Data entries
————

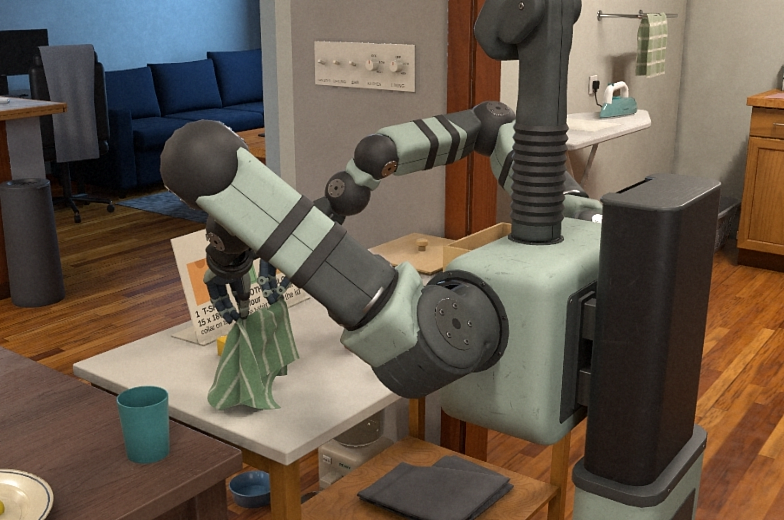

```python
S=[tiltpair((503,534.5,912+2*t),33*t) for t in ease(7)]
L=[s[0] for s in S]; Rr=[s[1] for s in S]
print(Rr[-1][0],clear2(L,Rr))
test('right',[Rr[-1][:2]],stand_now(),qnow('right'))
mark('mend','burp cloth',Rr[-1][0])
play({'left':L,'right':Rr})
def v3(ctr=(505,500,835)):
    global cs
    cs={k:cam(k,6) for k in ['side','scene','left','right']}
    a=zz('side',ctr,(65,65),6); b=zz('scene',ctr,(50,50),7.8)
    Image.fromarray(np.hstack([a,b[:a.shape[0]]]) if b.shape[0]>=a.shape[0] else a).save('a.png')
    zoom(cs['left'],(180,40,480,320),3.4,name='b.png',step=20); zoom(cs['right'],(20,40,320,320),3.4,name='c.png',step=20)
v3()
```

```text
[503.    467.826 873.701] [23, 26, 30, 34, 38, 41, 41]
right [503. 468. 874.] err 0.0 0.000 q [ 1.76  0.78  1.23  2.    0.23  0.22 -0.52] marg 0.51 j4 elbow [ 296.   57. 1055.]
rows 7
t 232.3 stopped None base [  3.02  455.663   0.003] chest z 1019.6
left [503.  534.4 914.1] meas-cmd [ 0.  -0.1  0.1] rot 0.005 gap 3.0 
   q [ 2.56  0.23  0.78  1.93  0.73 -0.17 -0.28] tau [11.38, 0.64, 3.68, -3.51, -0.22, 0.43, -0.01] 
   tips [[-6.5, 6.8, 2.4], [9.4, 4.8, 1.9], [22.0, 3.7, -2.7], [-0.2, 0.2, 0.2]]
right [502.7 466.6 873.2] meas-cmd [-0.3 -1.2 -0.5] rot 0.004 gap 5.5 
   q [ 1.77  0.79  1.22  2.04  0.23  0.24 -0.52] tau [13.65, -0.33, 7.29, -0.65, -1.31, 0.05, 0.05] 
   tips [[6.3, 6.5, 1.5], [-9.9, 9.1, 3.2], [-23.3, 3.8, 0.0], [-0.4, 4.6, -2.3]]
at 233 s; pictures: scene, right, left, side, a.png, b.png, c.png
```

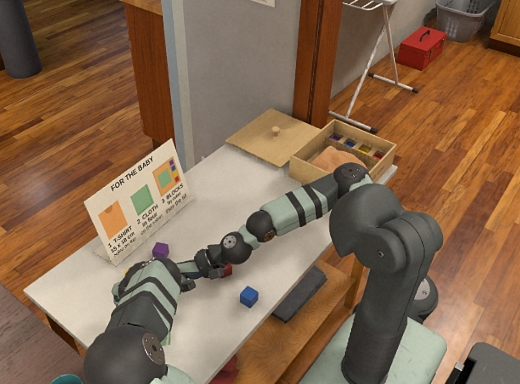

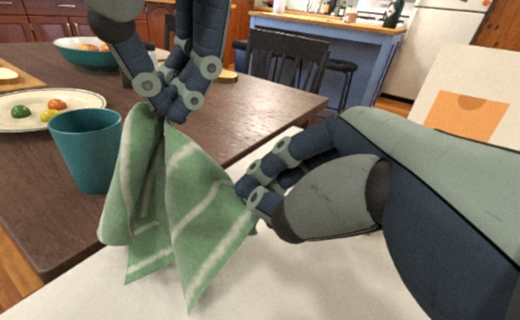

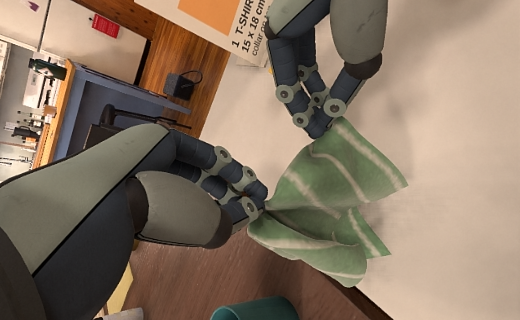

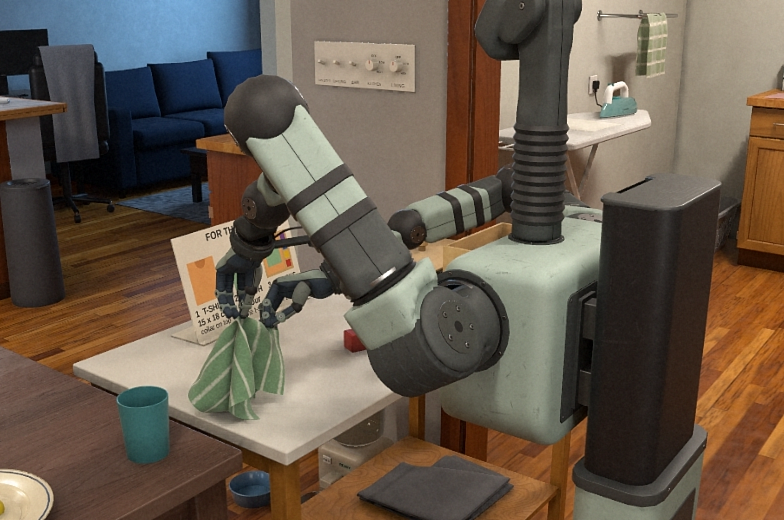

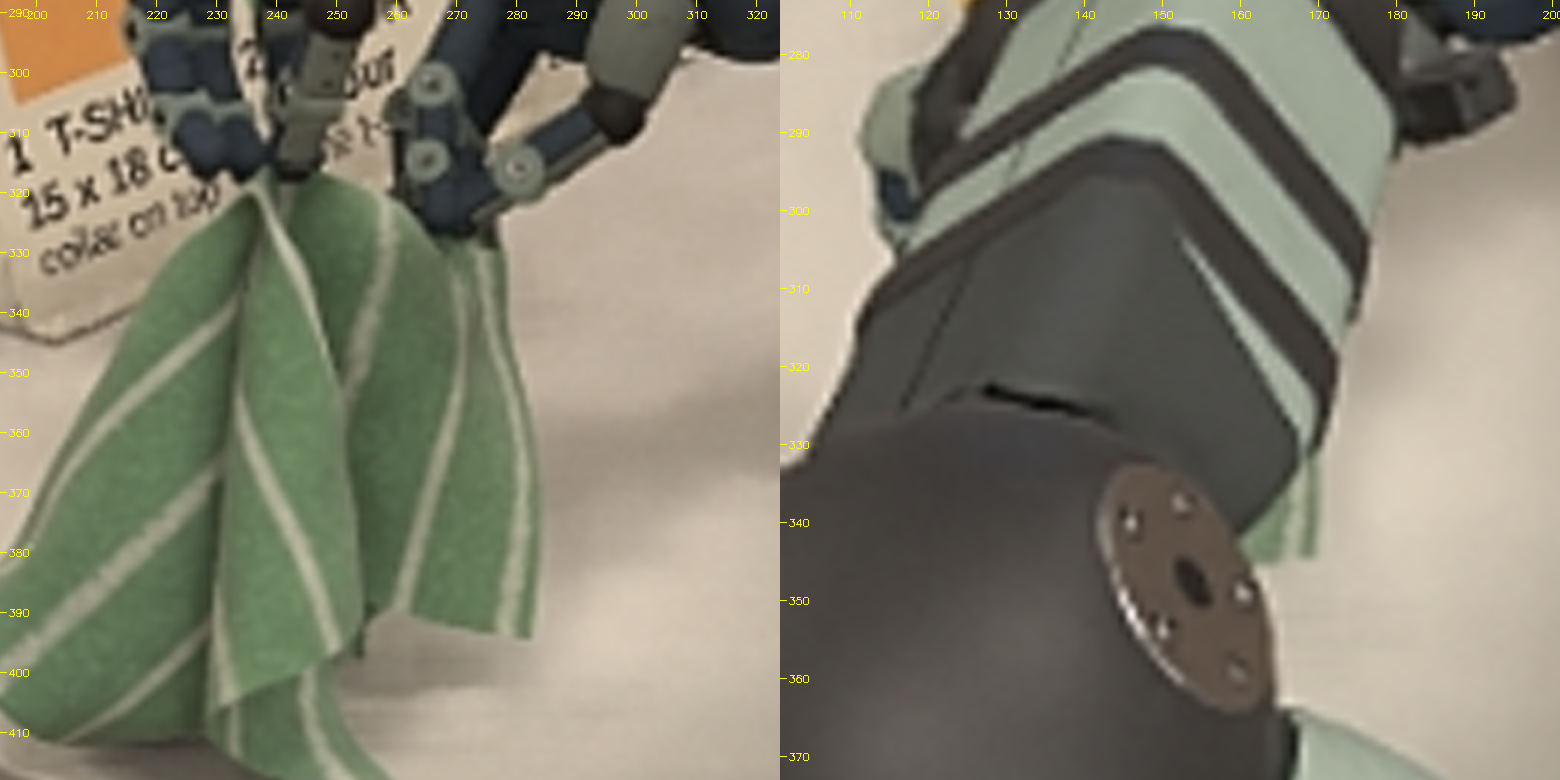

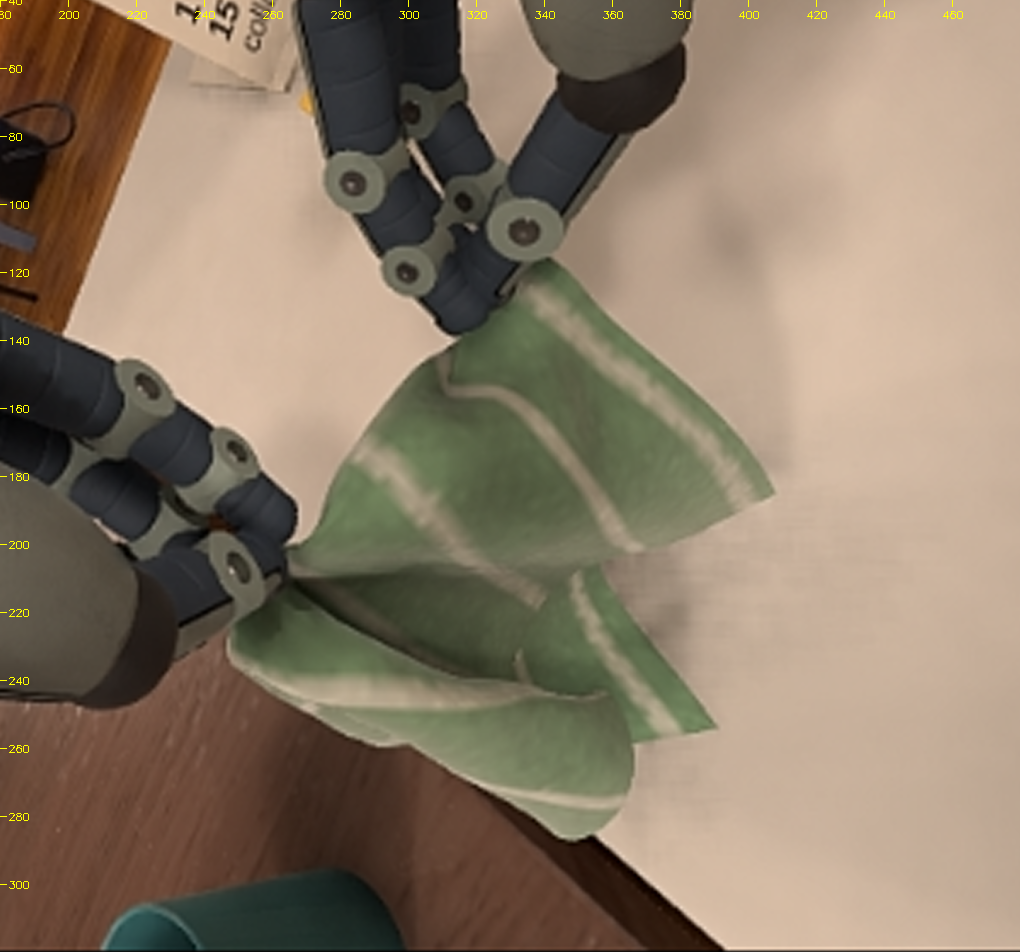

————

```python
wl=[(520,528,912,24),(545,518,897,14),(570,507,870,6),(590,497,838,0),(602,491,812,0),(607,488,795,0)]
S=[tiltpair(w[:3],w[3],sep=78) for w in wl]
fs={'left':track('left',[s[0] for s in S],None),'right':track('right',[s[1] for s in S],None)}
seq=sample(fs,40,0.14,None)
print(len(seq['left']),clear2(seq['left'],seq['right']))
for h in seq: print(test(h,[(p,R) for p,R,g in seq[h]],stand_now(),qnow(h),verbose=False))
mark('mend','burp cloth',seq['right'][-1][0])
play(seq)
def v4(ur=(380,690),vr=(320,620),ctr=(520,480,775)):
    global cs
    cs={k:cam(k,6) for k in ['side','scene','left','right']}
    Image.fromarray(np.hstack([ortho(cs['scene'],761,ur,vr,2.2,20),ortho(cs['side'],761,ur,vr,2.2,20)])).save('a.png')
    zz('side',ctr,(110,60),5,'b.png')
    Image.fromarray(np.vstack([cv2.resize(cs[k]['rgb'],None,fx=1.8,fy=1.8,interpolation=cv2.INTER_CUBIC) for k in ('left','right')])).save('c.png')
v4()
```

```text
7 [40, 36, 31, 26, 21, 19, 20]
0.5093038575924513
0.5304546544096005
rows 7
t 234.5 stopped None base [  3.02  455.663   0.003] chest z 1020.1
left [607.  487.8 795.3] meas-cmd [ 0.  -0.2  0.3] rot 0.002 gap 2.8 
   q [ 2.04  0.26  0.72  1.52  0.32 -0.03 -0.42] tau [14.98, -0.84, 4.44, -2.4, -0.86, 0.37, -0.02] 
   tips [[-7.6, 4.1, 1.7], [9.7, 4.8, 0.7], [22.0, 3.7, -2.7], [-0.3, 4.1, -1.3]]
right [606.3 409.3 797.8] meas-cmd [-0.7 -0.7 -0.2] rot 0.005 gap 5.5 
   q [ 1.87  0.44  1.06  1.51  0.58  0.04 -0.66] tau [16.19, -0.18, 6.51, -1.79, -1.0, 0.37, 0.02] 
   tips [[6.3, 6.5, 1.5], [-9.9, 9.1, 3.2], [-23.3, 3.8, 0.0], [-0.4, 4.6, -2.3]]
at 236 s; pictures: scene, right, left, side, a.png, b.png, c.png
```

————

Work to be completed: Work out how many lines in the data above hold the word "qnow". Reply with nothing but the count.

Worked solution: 2